A better grumpy fuzzball cake: just one of the many reasons I love buttercream more than fondant

Last September, I baked a grumpy fuzzball cake for SIPB. That grumpy fuzzball cake was frosted primarily with rolled fondant, a dough-like frosting that is made with gelatin, food-grade glycerine, and the usual frosting suspects. But I don't love the taste or texture of fondant. And I really hated working with it.
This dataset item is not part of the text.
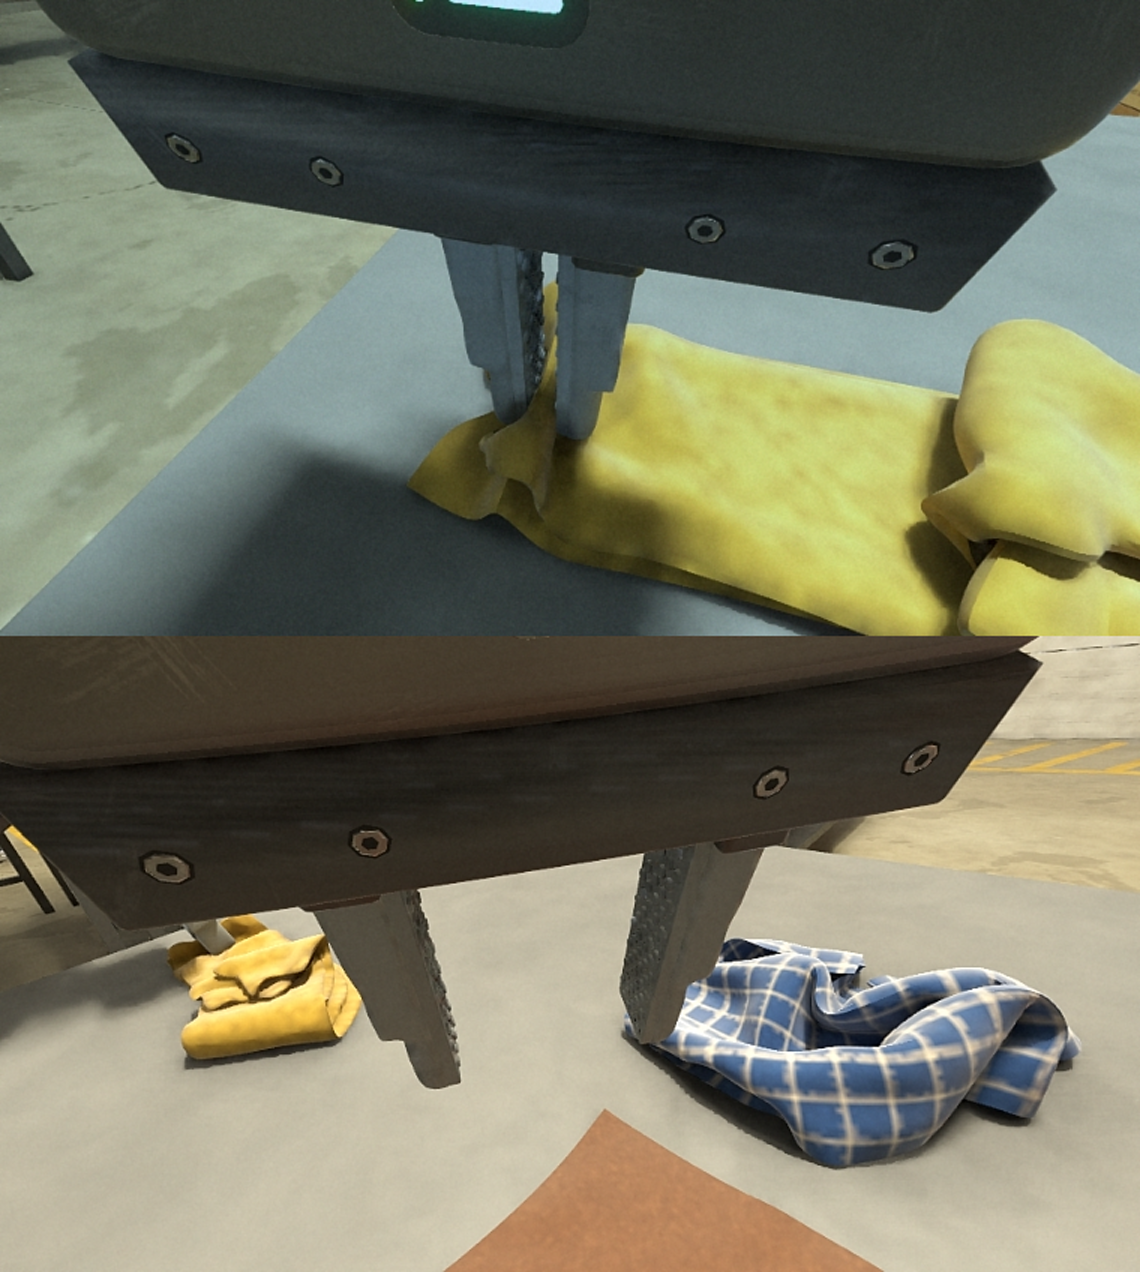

So when I decided to make another grumpy fuzzball cake for SIPB, I opted to use only buttercream:

Buttercream grumpy fuzzball cake

I like to think it turned out much better than its predecessor. The random fuzz looks more cohesive and even grumpier, the cake is rounder (okay, that has nothing to do with my frosting choice and everything to do with the fact that it's a five layer cake), the eyes look and cut better in buttercream than white chocolate, and the frosting tasted better because it was texturally lighter (and made from butter). The contrast of the plain, smooth white shoes with the chaotic black fuzzball turned out exactly the way I wanted it to.

Even grumpier than with fondant!

What all went into this grumpy fuzzball? Five differently-sized sour cream chocolate cake rounds, two miniature white cake loafs, raspberry filling, about 2 quarts of black dark chocolate buttercream frosting, about a quart of vanilla buttercream frosting, and more than a handful of hours of labor. But completely worth it.